World Bulletin / News Desk
Civilian deaths in Afghanistan hit a new high in the first half of 2017 with 1,662 killed and more than 3,500 injured, the United Nations said Monday.
The majority of the victims were killed by anti-government forces -- including the Taliban and in attacks claimed by the Islamic State, the report said.
The first six months of the year has seen a significant rise in the number of civilian lives lost in highly coordinated attacks involving more than one perpetrator, with 259 killed and 892 injured -- a 15 percent increase on the same period last year.
Many of those deaths happened in a single attack in Kabul in late May when a truck bomb exploded during the morning rush hour, killing more than 150 people and injuring hundreds.
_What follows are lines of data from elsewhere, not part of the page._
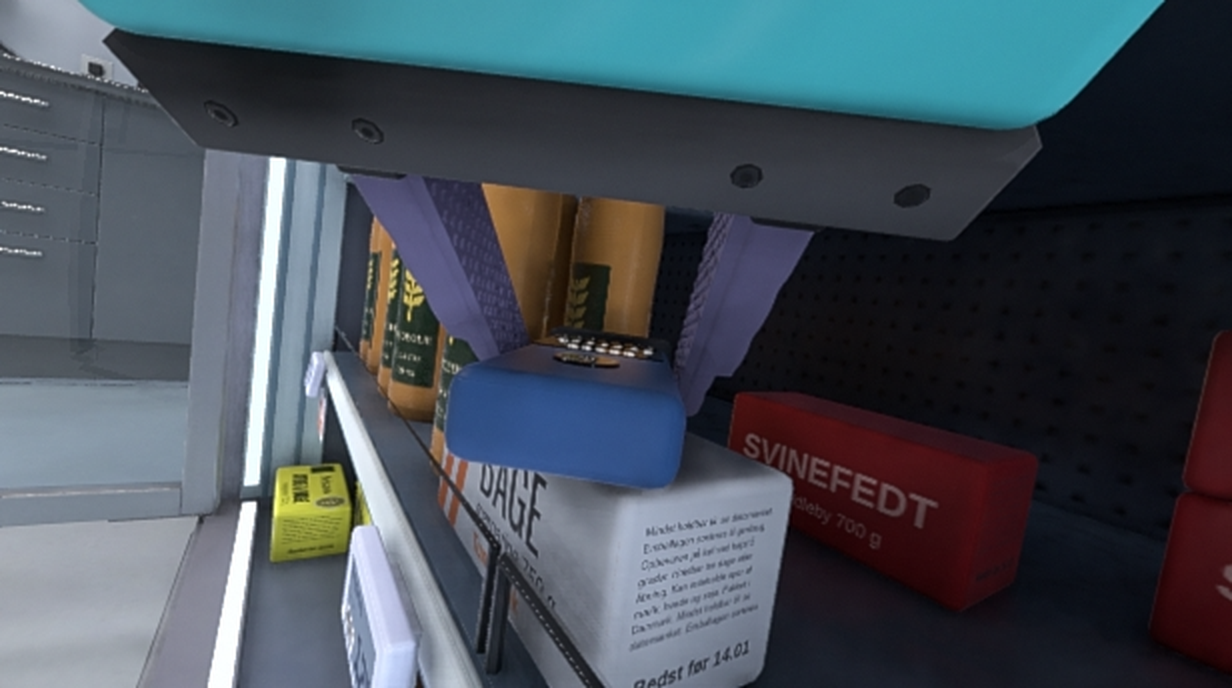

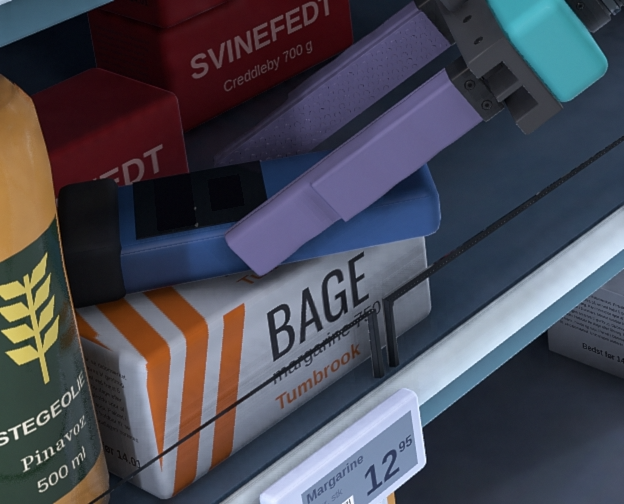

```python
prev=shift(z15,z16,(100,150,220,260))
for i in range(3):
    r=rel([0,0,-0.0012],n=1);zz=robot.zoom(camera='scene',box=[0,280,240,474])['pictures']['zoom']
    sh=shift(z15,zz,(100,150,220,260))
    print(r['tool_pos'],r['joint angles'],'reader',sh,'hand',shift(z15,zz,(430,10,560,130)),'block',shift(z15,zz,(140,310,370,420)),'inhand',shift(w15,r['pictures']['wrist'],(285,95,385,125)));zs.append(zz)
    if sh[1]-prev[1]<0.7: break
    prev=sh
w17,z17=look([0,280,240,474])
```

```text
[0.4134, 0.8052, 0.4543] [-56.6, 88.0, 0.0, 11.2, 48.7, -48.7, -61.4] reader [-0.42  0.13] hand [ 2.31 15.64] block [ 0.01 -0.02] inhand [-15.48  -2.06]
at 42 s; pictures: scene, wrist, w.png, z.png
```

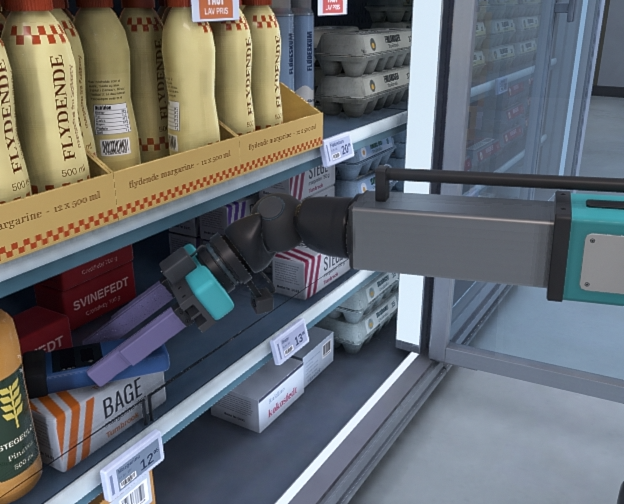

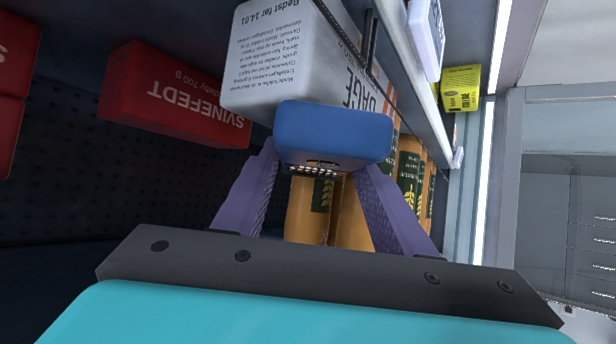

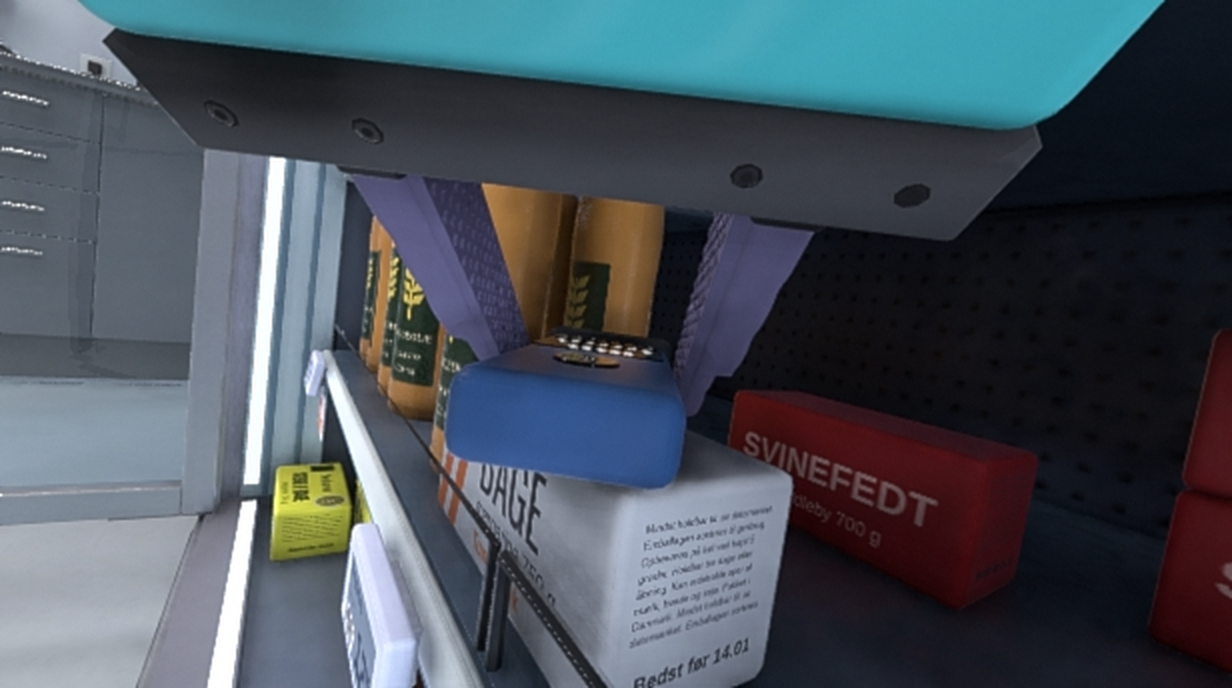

UNAMA put the civilian death toll at 92, saying it was the deadliest incident to hit the country since 2001.
The UN's special envoy to Afghanistan Tadamichi Yamamoto said the human cost of the conflict remains "far too high".
"The continued use of indiscriminate, disproportionate and illegal improvised explosive devices is particularly appalling and must immediately stop," he added in a statement.
Women and children have borne the brunt of the increase in civilian casualties, with UNAMA blaming the use of IEDs and aerial operations in populated areas for the jump.
A total of 174 women were killed and 462 injured -- an overall rise in casualties of 23 percent on last year -- while 436 children were killed in the same period, representing a nine percent increase.
Nearly half of Afghanistan's 34 provinces have seen an increase in civilian deaths in the first six months of the year, mainly due to the rise in attacks by anti-government forces.
The ground offensives by Afghan security forces are the second leading cause of civilian casualties, though UNAMA said there had been a 10 percent decrease compared to the same period in 2016.
According to the UN's figures, more than 26,500 civilians have died and nearly 49,000 injured as a result of armed conflict in Afghanistan since January 2009.